Multi-Level Temporal Graph Networks with Local-Global Fusion for Industrial Fault Diagnosis
Summary: arXiv:2604.18765v1 Announce Type: cross
Abstract
Fault detection and diagnosis are critical for the optimal and safe operation of industrial processes. The correlations among sensors often display non-Euclidean structures where graph neural networks (GNNs) are widely used therein. However, for large-scale systems, local, global, and dynamic relations extensively exist among sensors, and traditional GNNs often overlook such complex and multi-level structures for various problems including the fault diagnosis. To address this issue, we propose a structure-aware multi-level temporal graph network with local-global feature fusion for industrial fault diagnosis.
Key Features of the Proposed Model
- Dynamic Correlation Graph Construction: A correlation graph is dynamically constructed using Pearson correlation coefficients to capture relationships among process variables.
- Temporal Feature Extraction: Temporal features are extracted through long short-term memory (LSTM)-based encoder, ensuring that time-dependent information is effectively utilized in the diagnosis process.
- Spatial Dependency Learning: Spatial dependencies among sensors are learned through graph convolution layers, allowing for a more comprehensive understanding of sensor interactions.

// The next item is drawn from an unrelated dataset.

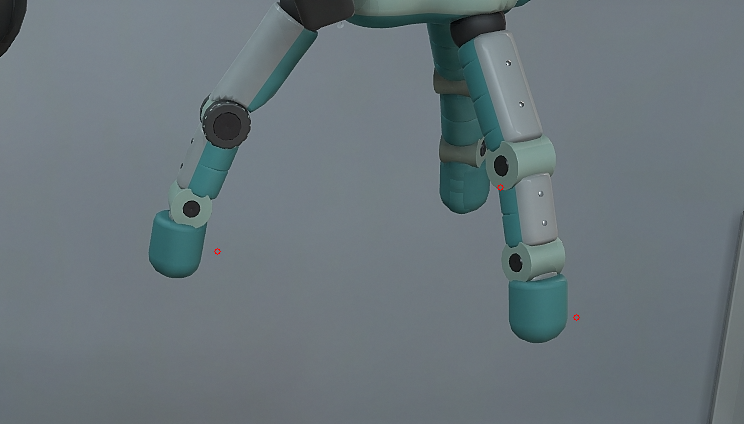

- Multi-Level Pooling Mechanism: A multi-level pooling mechanism is employed to gradually coarsen and learn meaningful graph structures, capturing higher-level patterns while retaining important fault-related details.
- Local-Global Feature Fusion: A fusion step is applied to integrate both detailed local features and overall global patterns before making the final prediction.
Experimental Evaluations
To validate the effectiveness of our proposed model, we conducted extensive experiments on the Tennessee Eastman Process (TEP). The results demonstrate that the model not only achieves superior fault diagnosis performance but also excels in handling complex fault scenarios. The proposed approach significantly outperforms various baseline methods, highlighting its robustness and efficiency in real-world applications.
Conclusion
The integration of local-global feature fusion in a multi-level temporal graph network represents a significant advancement in industrial fault diagnosis. By capturing complex relationships among sensors and incorporating both temporal and spatial dependencies, our model offers a more nuanced and effective solution for identifying faults in large-scale industrial systems. This research paves the way for more reliable and safe operations in various industrial processes, emphasizing the importance of innovative approaches in tackling modern challenges in fault diagnosis.